Les Ă©quations thermodynamiques appliquĂ©es aux fluides gĂ©ophysiques combinent la conservation de l’énergie avec les relations d’état spĂ©cifiques Ă  l’atmosphĂšre et Ă  l’ocĂ©an, permettant de modĂ©liser l’évolution thermique et dynamique du systĂšme en tenant compte des effets de chauffage, compression et variations de phase.

6. ModĂšles adimensionnels

Notions clés & Définitions

ModĂšles adimensionnels : ReprĂ©sentations simplifiĂ©es des Ă©quations de la dynamique des fluides oĂč toutes les grandeurs sont exprimĂ©es en unitĂ©s sans dimension, permettant de comparer diffĂ©rents Ă©coulements en mettant en Ă©vidence les paramĂštres clĂ©s (voir aussi modĂšles adimensionnels en approximation simplifiĂ©e).

Effet de la rotation : Influence de la rotation terrestre sur l’écoulement des fluides gĂ©ophysiques, introduite par la force de Coriolis, qui modifie la trajectoire et la structure des Ă©coulements.

Effet de la stratification : Organisation verticale du fluide en couches en raison de variations de densité (due à la température, salinité ou composition), qui influence la stabilité et la propagation des ondes internes.

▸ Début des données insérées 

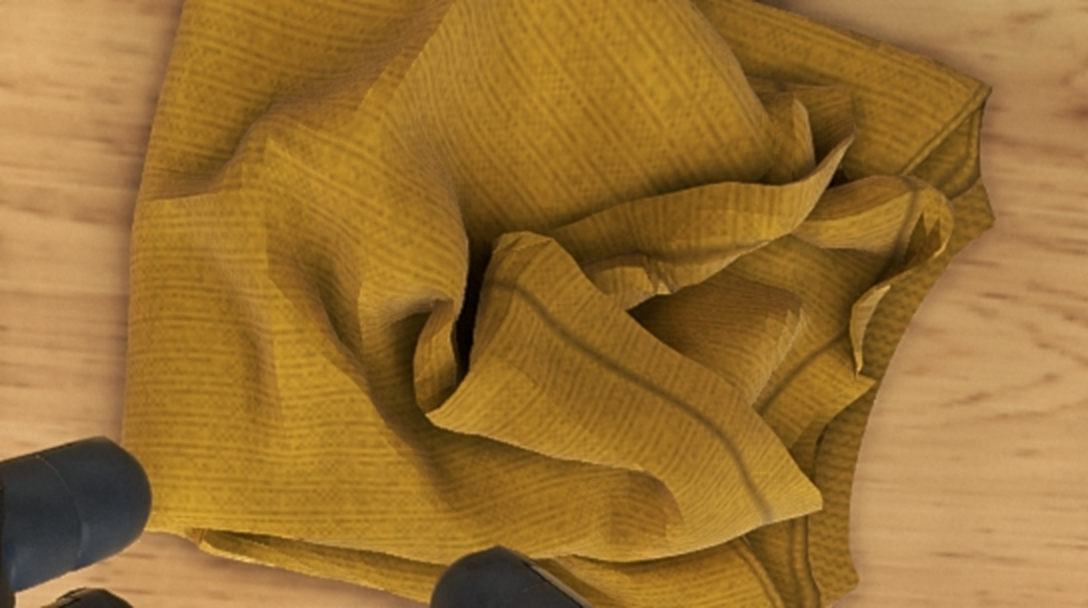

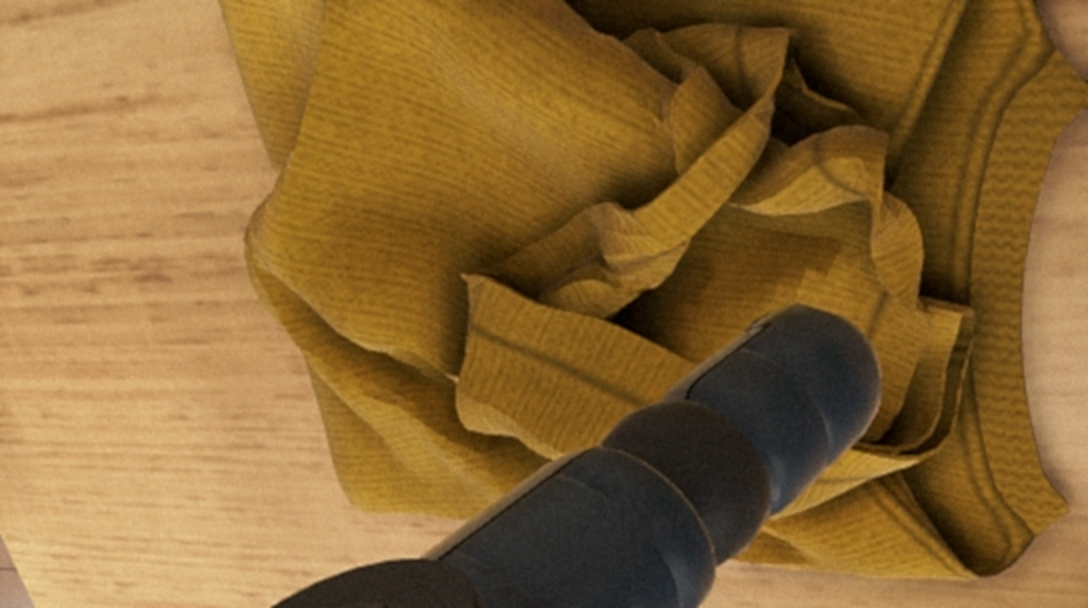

Facteur de Coriolis : ParamĂštre sans dimension notĂ© f ou f* (selon l’approche), reprĂ©sentant l’effet de la rotation terrestre dans les Ă©quations de mouvement. Il dĂ©pend de la latitude λ et de la vitesse angulaire Ω :

  • f = 2Ω sinλ (approximation du plan f)
  • f* = 2Ω cosλ (approximation du plan ÎČ)

Approximation du plan f : HypothĂšse selon laquelle le facteur de Coriolis f est constant dans la zone considĂ©rĂ©e, en le prenant Ă  une valeur f₀ = 2Ω sinλ₀, ce qui simplifie la dynamique en nĂ©gligeant la variation de la latitude.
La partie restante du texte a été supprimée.